Starting Your Book: Three Blocks to Smash

TMI! Don’t let too much advice about book openings stun you into silence! Starting your book today smashes the blocks!

 

 

 

 

The idea of starting your book is often held at bay by three simple blocks. Avoid them!

  1. Panic.

Don’t Let panic keep you from starting your book!

This means

  • don’t look up 5 million Google listings on how to create a famous opening line
  • don’t chew your fingernails over point of view, characterization, or other craft issues
  • don’t sign up for conferences, workshops, classes, and/or university MFA programs

These activities are procrastination. Any activity except writing is not writing!
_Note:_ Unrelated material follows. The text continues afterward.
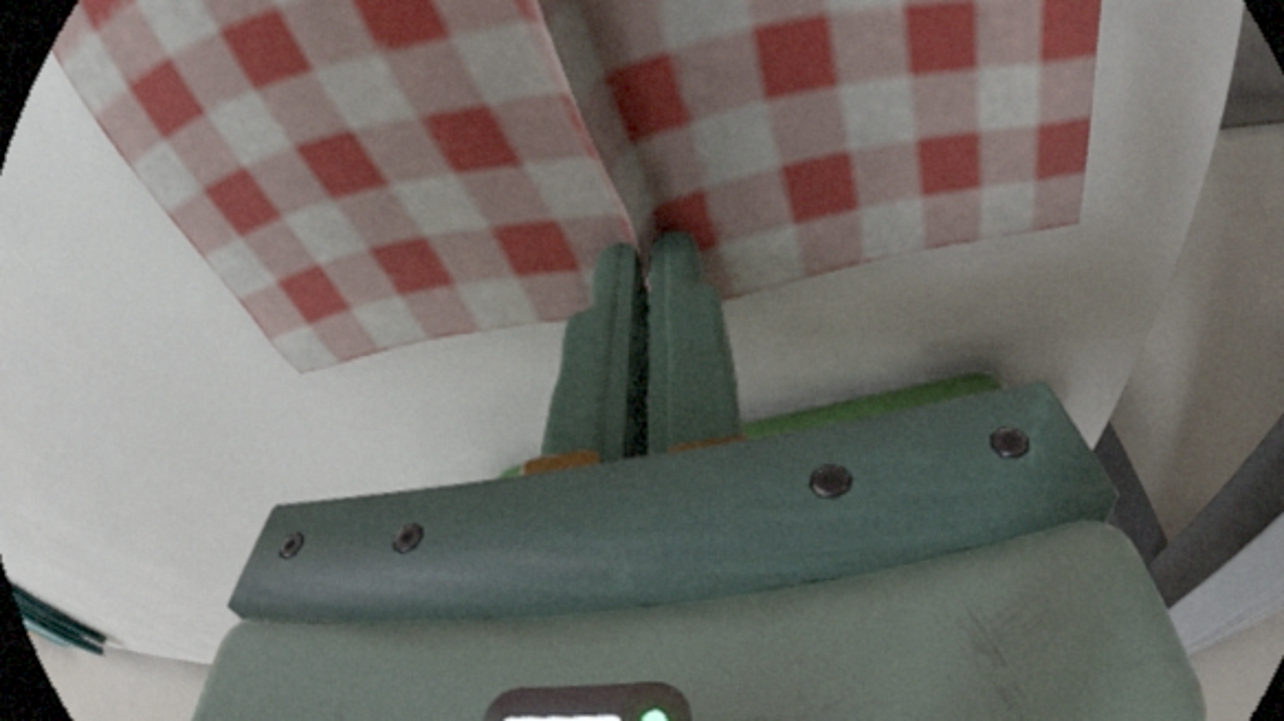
Just write. Start your book with anything. Picture your character in trouble and start writing her or him out of it. If you can’t think of a first word, steal a beginning. It isn’t plagiarism if you revise before you publish.

Here’s an infamous book opening by Edward Bulwer-Lytton:

It was a dark and stormy night; the rain fell in torrents — except at occasional intervals, when it was checked by a violent gust of wind which swept up the streets (for it is in –pick your own city– that our scene lies), rattling along the housetops, and fiercely agitating the scanty flame of the lamps that struggled against the darkness.

Now keep writing with your own character. That’s how a writing prompt works.

  1. Overcrowding.

When starting your book, don’t introduce more than two or three characters except as a background crowd (Five thousand people stomped their feet, yelled, and Ellen began to fear the stadium itself would collapse). A milling throng at a rock concert can provide tension, but don’t try to introduce the names of a dozen people attending with the central character.

Trying to balance too many primary characters is tiring for both the author and the readers.

Be a good host

Think about hosting a party. A guest shows up, someone you met in your apartment building, but she knows no one at the party. Greet her, let her know where the food, drink, and bathroom are. Introduce her to a small conversational grouping. Provide snippets of conversational tidbits about each person as you introduce them.

That’s good hosting etiquette.

Avoid those broad, sweeping introductions of “Hey, everybody! This is Jan. Make her welcome!”

That’s a good way to send Jan back to her cozy apartment.

You’re the host for your readers. Let them get to know a character or two before you throw other people at them or your own brain. Make them welcome by giving them some familiar grabbing points for the start. The “dark and stormy night” above might not win awards for innovation but all readers are familiar with stormy nights.

Even if you’re starting your book about a strange planet or the future, you can provide clues. The following is the opening to my new novel Quantum Consequences, which takes place in Seattle in 2029:

Vala jacked her pod into one of the few slots available at the Pike’s Place Market floating lot and clambered out. The weekend before the Fourth of July had all of Seattle jammed, including parking lots, not with individual pods, such as Vala Glen’s, so much as extra renta-chairs, carts, and scootbots. Even the glide-walks were jammed with people, hopeful tourists or holiday-crazed locals.

The Fourth of July is familiar, as are crowds and Seattle. Other details set up the idea of changes. With luck, the reader isn’t lost yet. The central character is the only one named, and her name appears twice.

  1. Following the “rules.”

When starting your book, ignore rules (except for mine, of course). Don’t exclude, limit,or conform when you first start a book.

You and your book need to fly free for a while. This first draft won’t be your last draft (or shouldn’t be).

You don’t need to be limited to “what you know.” You don’t need to have a story arc worked out. You don’t have to know the end. You don’t have to even know your genre or market at this point.

Allow the book to surprise you, and you’ll have a better chance of surprising readers.

After you have started your book, write a little every day. If you have trouble “getting to it,” limit your time. Write no more than 10 minutes a day. That will be enough to keep the book in your thoughts but not so much that you feel as though you need a huge block of time to write.

Just keep moving forward. The writing doesn’t have to be brilliant. The spelling doesn’t have to be correct. The setting details don’t have to be accurate. The plot doesn’t have to make sense.

But your story needs to be told. Just tell it the way you would to your friend over lunch.

Everything else is revision.

Take the plunge and start writing your book now! Don’t turn your back on the excitement of what’s waiting below the surface.